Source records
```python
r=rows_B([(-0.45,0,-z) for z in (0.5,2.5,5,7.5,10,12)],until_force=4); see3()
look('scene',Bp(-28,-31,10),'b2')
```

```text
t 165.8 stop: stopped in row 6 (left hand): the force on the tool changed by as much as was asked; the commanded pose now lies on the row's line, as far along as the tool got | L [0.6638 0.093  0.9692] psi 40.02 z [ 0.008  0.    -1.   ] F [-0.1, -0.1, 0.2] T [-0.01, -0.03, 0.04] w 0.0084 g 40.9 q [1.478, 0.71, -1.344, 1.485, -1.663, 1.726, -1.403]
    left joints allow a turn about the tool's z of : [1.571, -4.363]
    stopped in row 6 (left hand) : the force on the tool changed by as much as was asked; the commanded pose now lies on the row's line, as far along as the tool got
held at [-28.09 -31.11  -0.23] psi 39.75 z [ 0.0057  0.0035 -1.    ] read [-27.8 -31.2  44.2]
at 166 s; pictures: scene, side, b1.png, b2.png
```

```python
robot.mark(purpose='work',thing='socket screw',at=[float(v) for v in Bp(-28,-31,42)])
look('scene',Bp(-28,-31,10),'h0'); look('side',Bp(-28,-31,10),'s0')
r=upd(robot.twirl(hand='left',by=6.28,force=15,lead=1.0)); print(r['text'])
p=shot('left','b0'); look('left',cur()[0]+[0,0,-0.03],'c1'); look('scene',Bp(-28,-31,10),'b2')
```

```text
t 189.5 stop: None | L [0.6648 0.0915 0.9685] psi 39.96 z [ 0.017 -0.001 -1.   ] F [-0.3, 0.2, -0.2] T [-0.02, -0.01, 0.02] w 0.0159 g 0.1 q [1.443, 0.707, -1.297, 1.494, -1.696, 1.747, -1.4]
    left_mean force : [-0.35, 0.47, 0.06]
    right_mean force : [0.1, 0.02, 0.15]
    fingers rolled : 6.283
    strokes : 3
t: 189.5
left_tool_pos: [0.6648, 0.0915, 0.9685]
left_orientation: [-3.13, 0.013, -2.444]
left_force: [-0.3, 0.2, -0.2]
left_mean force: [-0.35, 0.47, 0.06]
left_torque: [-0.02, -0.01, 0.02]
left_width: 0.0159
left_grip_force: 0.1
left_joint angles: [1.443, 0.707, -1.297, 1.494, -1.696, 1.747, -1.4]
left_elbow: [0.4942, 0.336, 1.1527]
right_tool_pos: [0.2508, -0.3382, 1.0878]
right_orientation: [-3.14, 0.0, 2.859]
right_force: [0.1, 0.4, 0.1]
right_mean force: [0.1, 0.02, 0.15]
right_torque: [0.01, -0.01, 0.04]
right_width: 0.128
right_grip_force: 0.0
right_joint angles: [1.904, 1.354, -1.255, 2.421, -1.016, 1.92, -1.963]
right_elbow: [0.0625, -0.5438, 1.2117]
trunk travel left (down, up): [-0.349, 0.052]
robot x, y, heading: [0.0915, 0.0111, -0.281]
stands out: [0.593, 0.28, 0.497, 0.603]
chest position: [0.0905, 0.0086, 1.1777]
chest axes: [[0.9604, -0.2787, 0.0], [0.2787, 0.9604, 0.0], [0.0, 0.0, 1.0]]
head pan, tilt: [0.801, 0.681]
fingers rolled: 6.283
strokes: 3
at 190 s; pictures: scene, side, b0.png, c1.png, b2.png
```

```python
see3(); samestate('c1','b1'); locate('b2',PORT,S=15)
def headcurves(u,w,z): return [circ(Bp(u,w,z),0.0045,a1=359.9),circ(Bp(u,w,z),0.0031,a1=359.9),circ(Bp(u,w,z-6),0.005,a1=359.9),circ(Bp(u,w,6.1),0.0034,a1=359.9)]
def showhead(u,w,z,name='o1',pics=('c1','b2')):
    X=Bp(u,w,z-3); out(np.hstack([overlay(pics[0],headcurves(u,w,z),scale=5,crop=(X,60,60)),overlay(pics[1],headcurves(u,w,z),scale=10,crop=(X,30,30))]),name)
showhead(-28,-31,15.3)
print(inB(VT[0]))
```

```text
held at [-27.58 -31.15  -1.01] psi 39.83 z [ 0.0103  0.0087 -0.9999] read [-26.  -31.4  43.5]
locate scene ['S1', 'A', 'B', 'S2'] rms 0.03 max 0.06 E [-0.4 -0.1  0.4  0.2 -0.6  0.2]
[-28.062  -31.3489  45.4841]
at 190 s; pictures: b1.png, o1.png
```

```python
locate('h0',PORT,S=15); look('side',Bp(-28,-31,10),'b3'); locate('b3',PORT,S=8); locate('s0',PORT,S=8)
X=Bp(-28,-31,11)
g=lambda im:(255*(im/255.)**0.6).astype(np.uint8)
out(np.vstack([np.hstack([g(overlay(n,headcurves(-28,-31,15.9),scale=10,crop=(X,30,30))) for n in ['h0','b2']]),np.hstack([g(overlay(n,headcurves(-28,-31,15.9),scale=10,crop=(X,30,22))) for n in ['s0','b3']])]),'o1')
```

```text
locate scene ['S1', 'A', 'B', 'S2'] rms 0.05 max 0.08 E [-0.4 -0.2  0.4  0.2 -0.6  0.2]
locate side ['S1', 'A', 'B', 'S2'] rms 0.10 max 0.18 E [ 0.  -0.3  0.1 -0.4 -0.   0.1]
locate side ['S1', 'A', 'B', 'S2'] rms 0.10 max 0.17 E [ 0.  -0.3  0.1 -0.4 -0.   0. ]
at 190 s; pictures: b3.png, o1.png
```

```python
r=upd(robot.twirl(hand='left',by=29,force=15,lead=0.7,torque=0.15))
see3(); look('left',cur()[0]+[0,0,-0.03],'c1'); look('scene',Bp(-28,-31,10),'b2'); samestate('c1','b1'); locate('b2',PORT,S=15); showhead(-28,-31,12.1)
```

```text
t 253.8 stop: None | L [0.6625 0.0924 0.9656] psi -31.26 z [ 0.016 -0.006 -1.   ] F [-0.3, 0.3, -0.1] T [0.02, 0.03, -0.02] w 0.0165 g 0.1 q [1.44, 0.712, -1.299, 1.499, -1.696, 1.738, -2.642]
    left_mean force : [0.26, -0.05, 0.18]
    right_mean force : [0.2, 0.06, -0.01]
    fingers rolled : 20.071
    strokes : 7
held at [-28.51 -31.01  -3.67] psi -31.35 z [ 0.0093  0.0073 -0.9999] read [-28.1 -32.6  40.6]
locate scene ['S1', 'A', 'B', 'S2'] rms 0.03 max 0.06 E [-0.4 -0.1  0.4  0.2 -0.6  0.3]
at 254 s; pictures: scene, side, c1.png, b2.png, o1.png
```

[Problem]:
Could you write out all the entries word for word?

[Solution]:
```python
r=rows_B([(-0.45,0,-z) for z in (0.5,2.5,5,7.5,10,12)],until_force=4); see3()
look('scene',Bp(-28,-31,10),'b2')
```

```text
t 165.8 stop: stopped in row 6 (left hand): the force on the tool changed by as much as was asked; the commanded pose now lies on the row's line, as far along as the tool got | L [0.6638 0.093  0.9692] psi 40.02 z [ 0.008  0.    -1.   ] F [-0.1, -0.1, 0.2] T [-0.01, -0.03, 0.04] w 0.0084 g 40.9 q [1.478, 0.71, -1.344, 1.485, -1.663, 1.726, -1.403]
    left joints allow a turn about the tool's z of : [1.571, -4.363]
    stopped in row 6 (left hand) : the force on the tool changed by as much as was asked; the commanded pose now lies on the row's line, as far along as the tool got
held at [-28.09 -31.11  -0.23] psi 39.75 z [ 0.0057  0.0035 -1.    ] read [-27.8 -31.2  44.2]
at 166 s; pictures: scene, side, b1.png, b2.png
```

```python
robot.mark(purpose='work',thing='socket screw',at=[float(v) for v in Bp(-28,-31,42)])
look('scene',Bp(-28,-31,10),'h0'); look('side',Bp(-28,-31,10),'s0')
r=upd(robot.twirl(hand='left',by=6.28,force=15,lead=1.0)); print(r['text'])
p=shot('left','b0'); look('left',cur()[0]+[0,0,-0.03],'c1'); look('scene',Bp(-28,-31,10),'b2')
```

```text
t 189.5 stop: None | L [0.6648 0.0915 0.9685] psi 39.96 z [ 0.017 -0.001 -1.   ] F [-0.3, 0.2, -0.2] T [-0.02, -0.01, 0.02] w 0.0159 g 0.1 q [1.443, 0.707, -1.297, 1.494, -1.696, 1.747, -1.4]
    left_mean force : [-0.35, 0.47, 0.06]
    right_mean force : [0.1, 0.02, 0.15]
    fingers rolled : 6.283
    strokes : 3
t: 189.5
left_tool_pos: [0.6648, 0.0915, 0.9685]
left_orientation: [-3.13, 0.013, -2.444]
left_force: [-0.3, 0.2, -0.2]
left_mean force: [-0.35, 0.47, 0.06]
left_torque: [-0.02, -0.01, 0.02]
left_width: 0.0159
left_grip_force: 0.1
left_joint angles: [1.443, 0.707, -1.297, 1.494, -1.696, 1.747, -1.4]
left_elbow: [0.4942, 0.336, 1.1527]
right_tool_pos: [0.2508, -0.3382, 1.0878]
right_orientation: [-3.14, 0.0, 2.859]
right_force: [0.1, 0.4, 0.1]
right_mean force: [0.1, 0.02, 0.15]
right_torque: [0.01, -0.01, 0.04]
right_width: 0.128
right_grip_force: 0.0
right_joint angles: [1.904, 1.354, -1.255, 2.421, -1.016, 1.92, -1.963]
right_elbow: [0.0625, -0.5438, 1.2117]
trunk travel left (down, up): [-0.349, 0.052]
robot x, y, heading: [0.0915, 0.0111, -0.281]
stands out: [0.593, 0.28, 0.497, 0.603]
chest position: [0.0905, 0.0086, 1.1777]
chest axes: [[0.9604, -0.2787, 0.0], [0.2787, 0.9604, 0.0], [0.0, 0.0, 1.0]]
head pan, tilt: [0.801, 0.681]
fingers rolled: 6.283
strokes: 3
at 190 s; pictures: scene, side, b0.png, c1.png, b2.png
```

```python
see3(); samestate('c1','b1'); locate('b2',PORT,S=15)
def headcurves(u,w,z): return [circ(Bp(u,w,z),0.0045,a1=359.9),circ(Bp(u,w,z),0.0031,a1=359.9),circ(Bp(u,w,z-6),0.005,a1=359.9),circ(Bp(u,w,6.1),0.0034,a1=359.9)]
def showhead(u,w,z,name='o1',pics=('c1','b2')):
    X=Bp(u,w,z-3); out(np.hstack([overlay(pics[0],headcurves(u,w,z),scale=5,crop=(X,60,60)),overlay(pics[1],headcurves(u,w,z),scale=10,crop=(X,30,30))]),name)
showhead(-28,-31,15.3)
print(inB(VT[0]))
```

```text
held at [-27.58 -31.15  -1.01] psi 39.83 z [ 0.0103  0.0087 -0.9999] read [-26.  -31.4  43.5]
locate scene ['S1', 'A', 'B', 'S2'] rms 0.03 max 0.06 E [-0.4 -0.1  0.4  0.2 -0.6  0.2]
[-28.062  -31.3489  45.4841]
at 190 s; pictures: b1.png, o1.png
```

```python
locate('h0',PORT,S=15); look('side',Bp(-28,-31,10),'b3'); locate('b3',PORT,S=8); locate('s0',PORT,S=8)
X=Bp(-28,-31,11)
g=lambda im:(255*(im/255.)**0.6).astype(np.uint8)
out(np.vstack([np.hstack([g(overlay(n,headcurves(-28,-31,15.9),scale=10,crop=(X,30,30))) for n in ['h0','b2']]),np.hstack([g(overlay(n,headcurves(-28,-31,15.9),scale=10,crop=(X,30,22))) for n in ['s0','b3']])]),'o1')
```

```text
locate scene ['S1', 'A', 'B', 'S2'] rms 0.05 max 0.08 E [-0.4 -0.2  0.4  0.2 -0.6  0.2]
locate side ['S1', 'A', 'B', 'S2'] rms 0.10 max 0.18 E [ 0.  -0.3  0.1 -0.4 -0.   0.1]
locate side ['S1', 'A', 'B', 'S2'] rms 0.10 max 0.17 E [ 0.  -0.3  0.1 -0.4 -0.   0. ]
at 190 s; pictures: b3.png, o1.png
```

```python
r=upd(robot.twirl(hand='left',by=29,force=15,lead=0.7,torque=0.15))
see3(); look('left',cur()[0]+[0,0,-0.03],'c1'); look('scene',Bp(-28,-31,10),'b2'); samestate('c1','b1'); locate('b2',PORT,S=15); showhead(-28,-31,12.1)
```

```text
t 253.8 stop: None | L [0.6625 0.0924 0.9656] psi -31.26 z [ 0.016 -0.006 -1.   ] F [-0.3, 0.3, -0.1] T [0.02, 0.03, -0.02] w 0.0165 g 0.1 q [1.44, 0.712, -1.299, 1.499, -1.696, 1.738, -2.642]
    left_mean force : [0.26, -0.05, 0.18]
    right_mean force : [0.2, 0.06, -0.01]
    fingers rolled : 20.071
    strokes : 7
held at [-28.51 -31.01  -3.67] psi -31.35 z [ 0.0093  0.0073 -0.9999] read [-28.1 -32.6  40.6]
locate scene ['S1', 'A', 'B', 'S2'] rms 0.03 max 0.06 E [-0.4 -0.1  0.4  0.2 -0.6  0.3]
at 254 s; pictures: scene, side, c1.png, b2.png, o1.png
```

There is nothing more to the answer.